A companion paper in this issue (Brocks et al., 2003) gives a detailed assessment of syngeneity of the biomarkers and addressing the possibility that the Archean host rocks were contaminated during drilling and storage, or were adulterated by migrating fluids during post-Archean history. It is concluded that adamantanes and polyaromatic hydrocarbons of the Hamersley Group are ‘certainly syngenetic’, and aliphatic hydrocarbons and polycyclic biomarkers of the Hamersley and Fortescue Group ‘probably syngenetic’. Therefore, the age of the molecules that contain the biologic information is not fully resolved. Hence, paleobiological interpretation presented in this paper should be cited cautiously and with reference to the remaining uncertainty of syngeneity (Brocks et al., 2003).
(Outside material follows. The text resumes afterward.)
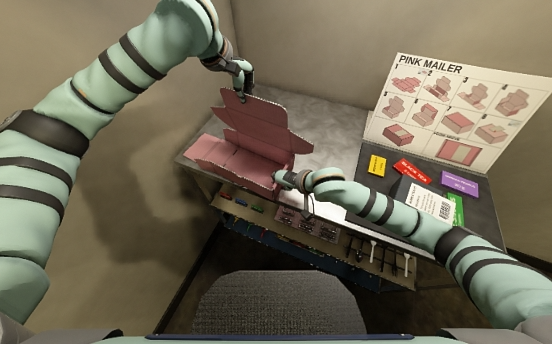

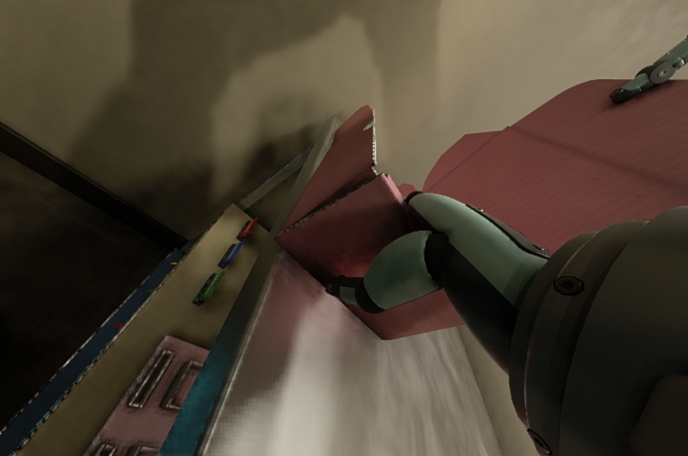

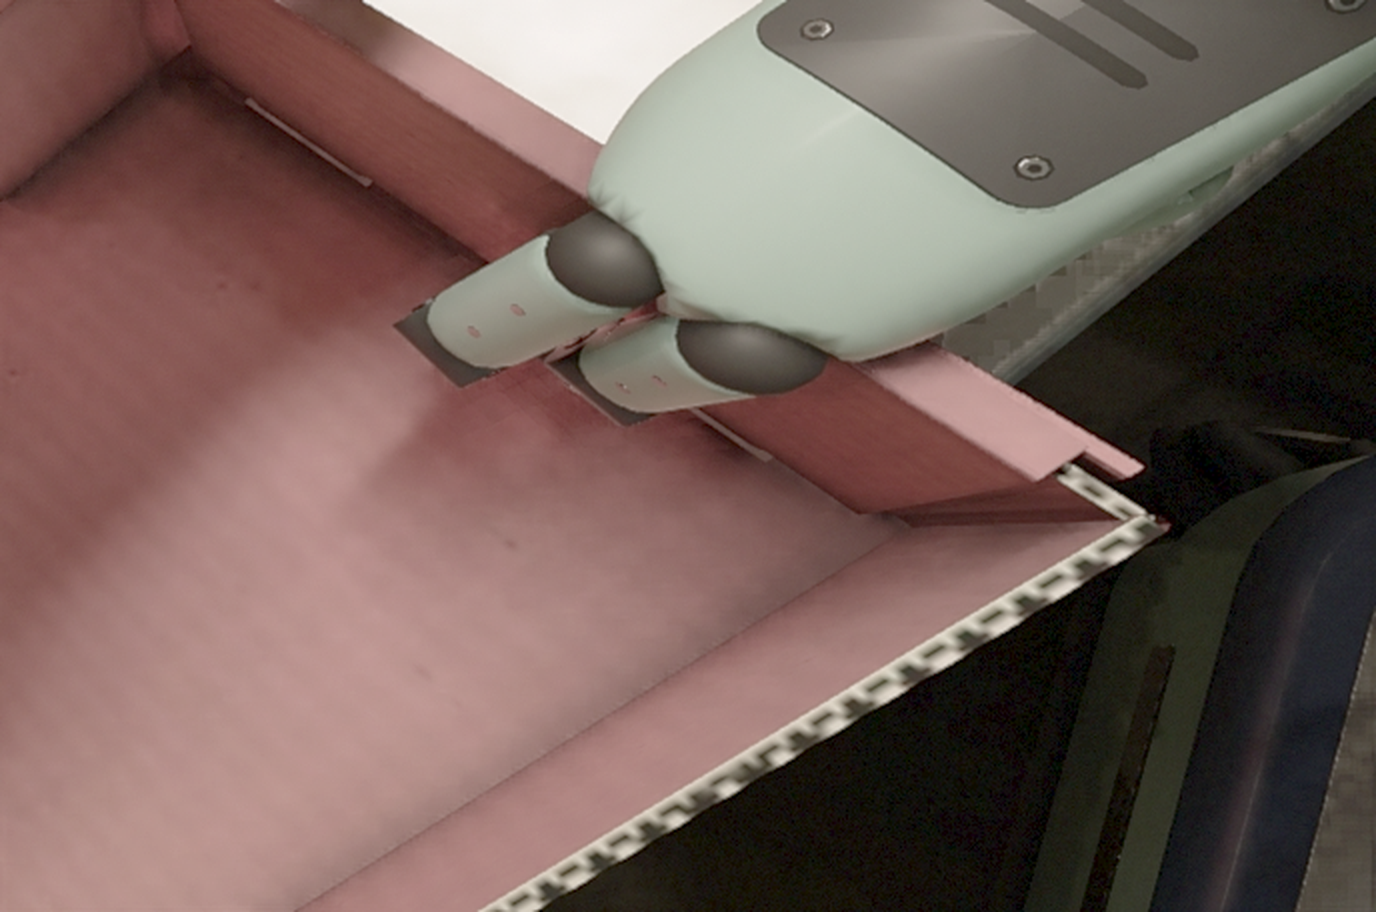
The interpretation of Archean and Proterozoic biomarkers is complicated by two factors. One is the fragmentary knowledge of biomarker distributions across the great diversity of extant organisms and the second is the problem of how reasonable it is to extrapolate modern biomarker relationships back in time over several billion years. The biological interpretation of geolipids is almost exclusively based on the distribution of biolipids in extant organisms. However, the full biolipid repertoire is only known for a small percentage of microorganisms that have been cultured (Volkman et al., 1993). It is possible, therefore, that many lipids might have a broader biological distribution and more or less taxonomic value than currently known. More problematic, however, are the uncertainties associated with attributing biological sources to biomarkers from rocks several hundred million to billions of years old. Particular pathways of lipid biosynthesis, such as the modification of sterol side-chains, might have evolved independently in different lineages or could have been passed by lateral gene transfer between lineages. So lipids believed to be diagnostic of extant taxonomic groups could also have been prevalent in extinct clades.